Kevin Magnussen prefers Guenther Steiner’s no ‘bulls**t’ to Renault’s ‘no problem’ problems

Michelle Foster
Haas' Kevin Magnussen in the paddock, hand gesture. Silverstone July 2022

Haas driver Kevin Magnussen in the paddock, hand gesture. Silverstone July 2022

Returning to Haas this season after a year out, Kevin Magnussen says he much prefers Guenther Steiner’s “very honest” management to what he experienced elsewhere, the Dane pointing the finger at Renault.

After two years with McLaren, Magnussen joined Renault in 2016 but it was anything but a successful partnership.

Scoring just twice that season, he parted ways with the team and instead joined Haas on a multi-year contract.

Leaving Renault, Magnussen cited the length of the contact that the team offered him – said to be just one year – as his main reason for looking elsewhere.

But it seems there might be more to the story.

Speaking about his Haas team boss Steiner’s at times blunt management style, Motorsport.com quotes the 30-year-old as having told GP Racing magazine: “Guenther is very honest. He can be trusted in good times and bad.

“I’ll never forget when they told me they didn’t have a seat for me after 2020, he was extremely open and honest about the big picture.

“He wasn’t bullshitting. He just explained things.

“[Elsewhere] I was always told such and such a thing then [the team] acting in a completely different way.

“Back in the Renault days they would say ‘No, no problem’ and everything, and I would see the agents and the fathers of other drivers coming to see the team up and go ‘Hey, I know what’s going on, so why don’t you tell me so I can predict something else?'”

Kevin Magnussen smiling next to a Haas truck at the Hungarian Grand Prix. Hungaroring July 2022.

Magnussen was dropped by Haas at the end of 2020, the team opting for an all-new line up based in part on finances.

The Dane did not enjoy his year out.

“I suffered a lot that year, because I wanted to race and, you know, I was still there watching these guys drive what I thought was my car,” he said.

“I felt super bad. I didn’t know if I was going to come back… I was promised things, but they didn’t materialise and I had nothing left.

“I was super depressed, stressed, I didn’t have any money and I didn’t know what I was going to do. This whole year was just shit.”
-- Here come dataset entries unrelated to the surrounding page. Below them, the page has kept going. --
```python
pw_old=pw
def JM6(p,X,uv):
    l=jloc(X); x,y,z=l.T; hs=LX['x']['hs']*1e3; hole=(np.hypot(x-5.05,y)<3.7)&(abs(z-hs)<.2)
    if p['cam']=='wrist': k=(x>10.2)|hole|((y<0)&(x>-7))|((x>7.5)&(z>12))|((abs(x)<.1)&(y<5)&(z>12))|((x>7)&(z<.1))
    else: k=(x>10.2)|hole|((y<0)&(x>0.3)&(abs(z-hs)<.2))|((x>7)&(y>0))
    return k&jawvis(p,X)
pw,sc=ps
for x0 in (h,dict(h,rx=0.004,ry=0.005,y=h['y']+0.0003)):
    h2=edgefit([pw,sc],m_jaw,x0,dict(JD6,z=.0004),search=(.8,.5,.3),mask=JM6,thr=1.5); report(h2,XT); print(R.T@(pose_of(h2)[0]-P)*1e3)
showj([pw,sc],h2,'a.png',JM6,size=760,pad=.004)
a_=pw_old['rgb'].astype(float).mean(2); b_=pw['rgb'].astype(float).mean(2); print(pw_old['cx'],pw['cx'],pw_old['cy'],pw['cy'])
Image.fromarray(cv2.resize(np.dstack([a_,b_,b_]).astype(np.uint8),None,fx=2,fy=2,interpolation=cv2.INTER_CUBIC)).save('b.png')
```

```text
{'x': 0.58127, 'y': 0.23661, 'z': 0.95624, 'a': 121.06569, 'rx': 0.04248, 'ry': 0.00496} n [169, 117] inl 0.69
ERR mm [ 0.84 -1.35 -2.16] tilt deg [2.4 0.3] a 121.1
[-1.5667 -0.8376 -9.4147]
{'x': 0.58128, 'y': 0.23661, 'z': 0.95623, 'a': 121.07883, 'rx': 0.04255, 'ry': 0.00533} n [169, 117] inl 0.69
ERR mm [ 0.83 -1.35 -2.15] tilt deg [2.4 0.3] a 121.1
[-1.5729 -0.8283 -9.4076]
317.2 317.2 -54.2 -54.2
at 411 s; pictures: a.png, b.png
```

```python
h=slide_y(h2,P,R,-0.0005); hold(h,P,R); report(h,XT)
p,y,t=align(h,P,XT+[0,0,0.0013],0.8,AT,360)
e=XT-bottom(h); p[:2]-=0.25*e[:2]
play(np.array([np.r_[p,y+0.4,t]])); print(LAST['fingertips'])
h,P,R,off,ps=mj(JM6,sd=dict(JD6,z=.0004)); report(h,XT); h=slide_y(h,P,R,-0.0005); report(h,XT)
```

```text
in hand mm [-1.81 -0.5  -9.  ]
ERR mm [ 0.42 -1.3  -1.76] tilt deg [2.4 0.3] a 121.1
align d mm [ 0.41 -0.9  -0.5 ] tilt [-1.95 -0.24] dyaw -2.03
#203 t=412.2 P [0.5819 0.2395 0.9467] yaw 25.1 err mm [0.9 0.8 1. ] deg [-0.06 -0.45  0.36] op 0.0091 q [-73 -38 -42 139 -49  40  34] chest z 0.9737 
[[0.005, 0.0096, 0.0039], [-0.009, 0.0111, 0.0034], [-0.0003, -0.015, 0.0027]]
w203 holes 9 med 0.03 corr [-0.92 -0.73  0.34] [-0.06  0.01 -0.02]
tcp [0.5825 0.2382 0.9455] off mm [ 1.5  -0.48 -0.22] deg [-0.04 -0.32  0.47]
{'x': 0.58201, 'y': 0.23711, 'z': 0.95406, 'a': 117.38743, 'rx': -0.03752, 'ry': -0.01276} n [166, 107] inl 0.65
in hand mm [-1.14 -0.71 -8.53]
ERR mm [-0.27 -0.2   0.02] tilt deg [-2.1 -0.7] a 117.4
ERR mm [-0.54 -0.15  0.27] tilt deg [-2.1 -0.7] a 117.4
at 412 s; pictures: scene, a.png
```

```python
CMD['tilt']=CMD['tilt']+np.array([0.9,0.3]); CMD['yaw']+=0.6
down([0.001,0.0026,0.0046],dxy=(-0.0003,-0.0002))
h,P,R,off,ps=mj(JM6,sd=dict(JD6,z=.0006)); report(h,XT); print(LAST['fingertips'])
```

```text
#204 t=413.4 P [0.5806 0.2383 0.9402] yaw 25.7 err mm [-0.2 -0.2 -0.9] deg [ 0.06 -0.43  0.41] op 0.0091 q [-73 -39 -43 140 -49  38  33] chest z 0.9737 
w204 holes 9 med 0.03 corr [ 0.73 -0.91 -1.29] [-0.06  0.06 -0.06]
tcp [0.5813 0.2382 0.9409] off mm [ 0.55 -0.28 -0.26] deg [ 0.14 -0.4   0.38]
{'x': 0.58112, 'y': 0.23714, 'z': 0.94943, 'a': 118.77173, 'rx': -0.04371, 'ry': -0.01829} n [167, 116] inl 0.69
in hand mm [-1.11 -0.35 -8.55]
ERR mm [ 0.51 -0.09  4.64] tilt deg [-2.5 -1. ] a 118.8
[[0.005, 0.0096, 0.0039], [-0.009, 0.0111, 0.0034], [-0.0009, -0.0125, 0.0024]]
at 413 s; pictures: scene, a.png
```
Having vented about Formula 1 at the time of his axing, Magnussen told the world he would not return unless it was with a team that can win races.

But, he admits today: “I really changed my mind during the season I spent out of Formula 1.

“I won races again racing in the United States, and it didn’t… You see, although I won, it still wasn’t F1. I wasn’t crazy about joy as I hoped, simply because it was not Formula 1.”

Haas re-signed Magnussen at the beginning of this season after opting to cut ties with Nikita Mazepin. The Dane has scored five times.

What’s going on with Renault/Alpine management?

Back in 2016 Renault’s F1 chief was Cyril Abiteboul with Frederic Vasseur the team principal. That’s undergone a complete overhaul since with Renault F1 rebranded as Alpine, Otmar Szafnauer taking over as team boss and Laurent Rossi the main man in charge.

And yet it seems the same suspect driver management continues.

Back in early August, Alpine had an abundance of riches when it came to drivers – Fernando Alonso, Esteban Ocon and Oscar Piastri on the payroll.

Within the space of 72 hours they were left just one, Alonso off to Aston Martin as he refused to be holding placement for a year and Piastri off to McLaren as he didn’t want to wait another year, or spend it at the very back of the grid.

It’s still mindboggling to contemplate how wrong Alpine got it but if Magnussen’s story from five years prior holds any weight it seems the team has not yet to learn how important honest communication is when dealing with drivers, in fact with anyone.

It’s a simple lesson in life. After all Steiner sacked Magnussen and yet the chap still thinks highly of the Haas team boss.